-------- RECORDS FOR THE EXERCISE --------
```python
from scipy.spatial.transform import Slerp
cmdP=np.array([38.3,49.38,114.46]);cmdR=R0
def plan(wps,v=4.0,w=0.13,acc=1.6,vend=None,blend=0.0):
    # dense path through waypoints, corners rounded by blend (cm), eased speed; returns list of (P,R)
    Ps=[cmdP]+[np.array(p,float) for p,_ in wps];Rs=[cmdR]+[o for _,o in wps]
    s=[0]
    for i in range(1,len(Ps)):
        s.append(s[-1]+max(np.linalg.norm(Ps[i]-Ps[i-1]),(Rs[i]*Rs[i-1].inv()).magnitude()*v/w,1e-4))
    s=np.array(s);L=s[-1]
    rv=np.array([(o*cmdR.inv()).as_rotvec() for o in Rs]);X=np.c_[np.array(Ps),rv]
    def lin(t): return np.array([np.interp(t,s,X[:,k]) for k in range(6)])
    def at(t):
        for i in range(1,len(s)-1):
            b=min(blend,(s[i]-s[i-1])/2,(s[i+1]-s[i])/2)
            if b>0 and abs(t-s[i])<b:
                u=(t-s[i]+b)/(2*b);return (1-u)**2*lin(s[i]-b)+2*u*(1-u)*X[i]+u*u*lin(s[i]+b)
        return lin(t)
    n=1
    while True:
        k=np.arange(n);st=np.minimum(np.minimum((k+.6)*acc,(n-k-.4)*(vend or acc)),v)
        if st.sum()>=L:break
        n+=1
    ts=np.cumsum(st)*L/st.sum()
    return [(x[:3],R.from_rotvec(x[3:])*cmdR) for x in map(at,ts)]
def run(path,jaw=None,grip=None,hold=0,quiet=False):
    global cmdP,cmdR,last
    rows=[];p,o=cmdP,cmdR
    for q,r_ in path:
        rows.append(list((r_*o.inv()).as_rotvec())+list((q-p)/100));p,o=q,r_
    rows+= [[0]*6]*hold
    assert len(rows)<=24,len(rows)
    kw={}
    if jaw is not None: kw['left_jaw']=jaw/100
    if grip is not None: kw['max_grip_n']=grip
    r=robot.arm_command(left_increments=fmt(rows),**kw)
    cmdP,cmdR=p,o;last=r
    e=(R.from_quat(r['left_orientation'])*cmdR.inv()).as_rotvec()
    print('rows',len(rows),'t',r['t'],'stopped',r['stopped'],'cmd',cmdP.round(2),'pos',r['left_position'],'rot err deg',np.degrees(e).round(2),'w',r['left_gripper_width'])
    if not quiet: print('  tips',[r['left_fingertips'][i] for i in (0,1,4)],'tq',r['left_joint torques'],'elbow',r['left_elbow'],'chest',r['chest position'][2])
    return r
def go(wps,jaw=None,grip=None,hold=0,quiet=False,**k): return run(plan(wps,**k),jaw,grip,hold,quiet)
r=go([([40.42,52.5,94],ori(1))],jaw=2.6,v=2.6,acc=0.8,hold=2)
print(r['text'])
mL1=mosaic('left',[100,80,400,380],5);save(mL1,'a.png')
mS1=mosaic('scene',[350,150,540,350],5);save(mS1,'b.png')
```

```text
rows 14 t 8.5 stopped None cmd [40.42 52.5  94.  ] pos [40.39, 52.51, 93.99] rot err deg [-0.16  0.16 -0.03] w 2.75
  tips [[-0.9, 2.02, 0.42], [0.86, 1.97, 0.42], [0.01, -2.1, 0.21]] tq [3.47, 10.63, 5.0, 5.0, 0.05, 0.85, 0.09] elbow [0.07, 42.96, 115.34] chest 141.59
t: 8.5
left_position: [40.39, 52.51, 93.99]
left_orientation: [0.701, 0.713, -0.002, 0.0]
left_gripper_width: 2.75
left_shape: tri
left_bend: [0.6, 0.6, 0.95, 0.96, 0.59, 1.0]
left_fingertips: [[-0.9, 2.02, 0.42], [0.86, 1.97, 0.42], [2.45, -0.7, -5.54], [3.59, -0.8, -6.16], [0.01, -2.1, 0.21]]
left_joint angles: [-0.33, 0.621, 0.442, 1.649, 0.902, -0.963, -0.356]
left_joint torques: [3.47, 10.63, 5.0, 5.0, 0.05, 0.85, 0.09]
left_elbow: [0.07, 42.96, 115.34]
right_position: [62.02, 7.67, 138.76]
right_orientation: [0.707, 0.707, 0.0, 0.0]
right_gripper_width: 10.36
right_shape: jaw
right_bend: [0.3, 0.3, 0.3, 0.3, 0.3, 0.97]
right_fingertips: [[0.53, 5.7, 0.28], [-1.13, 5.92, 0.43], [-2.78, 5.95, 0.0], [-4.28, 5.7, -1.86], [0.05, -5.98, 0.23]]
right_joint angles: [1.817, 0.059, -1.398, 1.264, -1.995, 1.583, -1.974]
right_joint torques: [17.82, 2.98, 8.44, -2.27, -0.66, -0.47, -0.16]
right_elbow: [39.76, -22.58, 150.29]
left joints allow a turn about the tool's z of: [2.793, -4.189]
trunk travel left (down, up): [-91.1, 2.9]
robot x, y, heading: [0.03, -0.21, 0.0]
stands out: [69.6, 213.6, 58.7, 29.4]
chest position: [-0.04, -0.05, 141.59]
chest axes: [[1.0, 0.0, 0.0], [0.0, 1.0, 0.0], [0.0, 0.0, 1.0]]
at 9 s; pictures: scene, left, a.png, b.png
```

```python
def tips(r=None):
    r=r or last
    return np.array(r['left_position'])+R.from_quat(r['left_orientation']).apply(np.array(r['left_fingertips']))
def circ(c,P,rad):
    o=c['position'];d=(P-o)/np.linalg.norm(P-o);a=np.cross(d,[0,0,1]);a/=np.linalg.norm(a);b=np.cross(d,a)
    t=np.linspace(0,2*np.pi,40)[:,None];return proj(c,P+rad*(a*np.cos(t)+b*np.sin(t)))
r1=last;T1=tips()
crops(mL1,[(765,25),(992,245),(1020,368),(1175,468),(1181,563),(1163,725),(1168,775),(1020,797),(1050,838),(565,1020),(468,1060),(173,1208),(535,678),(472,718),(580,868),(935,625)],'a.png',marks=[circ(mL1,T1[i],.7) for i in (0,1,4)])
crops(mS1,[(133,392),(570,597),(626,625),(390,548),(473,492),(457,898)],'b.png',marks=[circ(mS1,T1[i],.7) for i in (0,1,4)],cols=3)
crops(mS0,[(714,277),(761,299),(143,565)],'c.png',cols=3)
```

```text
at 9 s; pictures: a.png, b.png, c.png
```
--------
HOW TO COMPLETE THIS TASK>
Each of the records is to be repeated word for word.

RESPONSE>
```python
from scipy.spatial.transform import Slerp
cmdP=np.array([38.3,49.38,114.46]);cmdR=R0
def plan(wps,v=4.0,w=0.13,acc=1.6,vend=None,blend=0.0):
    # dense path through waypoints, corners rounded by blend (cm), eased speed; returns list of (P,R)
    Ps=[cmdP]+[np.array(p,float) for p,_ in wps];Rs=[cmdR]+[o for _,o in wps]
    s=[0]
    for i in range(1,len(Ps)):
        s.append(s[-1]+max(np.linalg.norm(Ps[i]-Ps[i-1]),(Rs[i]*Rs[i-1].inv()).magnitude()*v/w,1e-4))
    s=np.array(s);L=s[-1]
    rv=np.array([(o*cmdR.inv()).as_rotvec() for o in Rs]);X=np.c_[np.array(Ps),rv]
    def lin(t): return np.array([np.interp(t,s,X[:,k]) for k in range(6)])
    def at(t):
        for i in range(1,len(s)-1):
            b=min(blend,(s[i]-s[i-1])/2,(s[i+1]-s[i])/2)
            if b>0 and abs(t-s[i])<b:
                u=(t-s[i]+b)/(2*b);return (1-u)**2*lin(s[i]-b)+2*u*(1-u)*X[i]+u*u*lin(s[i]+b)
        return lin(t)
    n=1
    while True:
        k=np.arange(n);st=np.minimum(np.minimum((k+.6)*acc,(n-k-.4)*(vend or acc)),v)
        if st.sum()>=L:break
        n+=1
    ts=np.cumsum(st)*L/st.sum()
    return [(x[:3],R.from_rotvec(x[3:])*cmdR) for x in map(at,ts)]
def run(path,jaw=None,grip=None,hold=0,quiet=False):
    global cmdP,cmdR,last
    rows=[];p,o=cmdP,cmdR
    for q,r_ in path:
        rows.append(list((r_*o.inv()).as_rotvec())+list((q-p)/100));p,o=q,r_
    rows+= [[0]*6]*hold
    assert len(rows)<=24,len(rows)
    kw={}
    if jaw is not None: kw['left_jaw']=jaw/100
    if grip is not None: kw['max_grip_n']=grip
    r=robot.arm_command(left_increments=fmt(rows),**kw)
    cmdP,cmdR=p,o;last=r
    e=(R.from_quat(r['left_orientation'])*cmdR.inv()).as_rotvec()
    print('rows',len(rows),'t',r['t'],'stopped',r['stopped'],'cmd',cmdP.round(2),'pos',r['left_position'],'rot err deg',np.degrees(e).round(2),'w',r['left_gripper_width'])
    if not quiet: print('  tips',[r['left_fingertips'][i] for i in (0,1,4)],'tq',r['left_joint torques'],'elbow',r['left_elbow'],'chest',r['chest position'][2])
    return r
def go(wps,jaw=None,grip=None,hold=0,quiet=False,**k): return run(plan(wps,**k),jaw,grip,hold,quiet)
r=go([([40.42,52.5,94],ori(1))],jaw=2.6,v=2.6,acc=0.8,hold=2)
print(r['text'])
mL1=mosaic('left',[100,80,400,380],5);save(mL1,'a.png')
mS1=mosaic('scene',[350,150,540,350],5);save(mS1,'b.png')
```

```text
rows 14 t 8.5 stopped None cmd [40.42 52.5  94.  ] pos [40.39, 52.51, 93.99] rot err deg [-0.16  0.16 -0.03] w 2.75
  tips [[-0.9, 2.02, 0.42], [0.86, 1.97, 0.42], [0.01, -2.1, 0.21]] tq [3.47, 10.63, 5.0, 5.0, 0.05, 0.85, 0.09] elbow [0.07, 42.96, 115.34] chest 141.59
t: 8.5
left_position: [40.39, 52.51, 93.99]
left_orientation: [0.701, 0.713, -0.002, 0.0]
left_gripper_width: 2.75
left_shape: tri
left_bend: [0.6, 0.6, 0.95, 0.96, 0.59, 1.0]
left_fingertips: [[-0.9, 2.02, 0.42], [0.86, 1.97, 0.42], [2.45, -0.7, -5.54], [3.59, -0.8, -6.16], [0.01, -2.1, 0.21]]
left_joint angles: [-0.33, 0.621, 0.442, 1.649, 0.902, -0.963, -0.356]
left_joint torques: [3.47, 10.63, 5.0, 5.0, 0.05, 0.85, 0.09]
left_elbow: [0.07, 42.96, 115.34]
right_position: [62.02, 7.67, 138.76]
right_orientation: [0.707, 0.707, 0.0, 0.0]
right_gripper_width: 10.36
right_shape: jaw
right_bend: [0.3, 0.3, 0.3, 0.3, 0.3, 0.97]
right_fingertips: [[0.53, 5.7, 0.28], [-1.13, 5.92, 0.43], [-2.78, 5.95, 0.0], [-4.28, 5.7, -1.86], [0.05, -5.98, 0.23]]
right_joint angles: [1.817, 0.059, -1.398, 1.264, -1.995, 1.583, -1.974]
right_joint torques: [17.82, 2.98, 8.44, -2.27, -0.66, -0.47, -0.16]
right_elbow: [39.76, -22.58, 150.29]
left joints allow a turn about the tool's z of: [2.793, -4.189]
trunk travel left (down, up): [-91.1, 2.9]
robot x, y, heading: [0.03, -0.21, 0.0]
stands out: [69.6, 213.6, 58.7, 29.4]
chest position: [-0.04, -0.05, 141.59]
chest axes: [[1.0, 0.0, 0.0], [0.0, 1.0, 0.0], [0.0, 0.0, 1.0]]
at 9 s; pictures: scene, left, a.png, b.png
```

```python
def tips(r=None):
    r=r or last
    return np.array(r['left_position'])+R.from_quat(r['left_orientation']).apply(np.array(r['left_fingertips']))
def circ(c,P,rad):
    o=c['position'];d=(P-o)/np.linalg.norm(P-o);a=np.cross(d,[0,0,1]);a/=np.linalg.norm(a);b=np.cross(d,a)
    t=np.linspace(0,2*np.pi,40)[:,None];return proj(c,P+rad*(a*np.cos(t)+b*np.sin(t)))
r1=last;T1=tips()
crops(mL1,[(765,25),(992,245),(1020,368),(1175,468),(1181,563),(1163,725),(1168,775),(1020,797),(1050,838),(565,1020),(468,1060),(173,1208),(535,678),(472,718),(580,868),(935,625)],'a.png',marks=[circ(mL1,T1[i],.7) for i in (0,1,4)])
crops(mS1,[(133,392),(570,597),(626,625),(390,548),(473,492),(457,898)],'b.png',marks=[circ(mS1,T1[i],.7) for i in (0,1,4)],cols=3)
crops(mS0,[(714,277),(761,299),(143,565)],'c.png',cols=3)
```

```text
at 9 s; pictures: a.png, b.png, c.png
```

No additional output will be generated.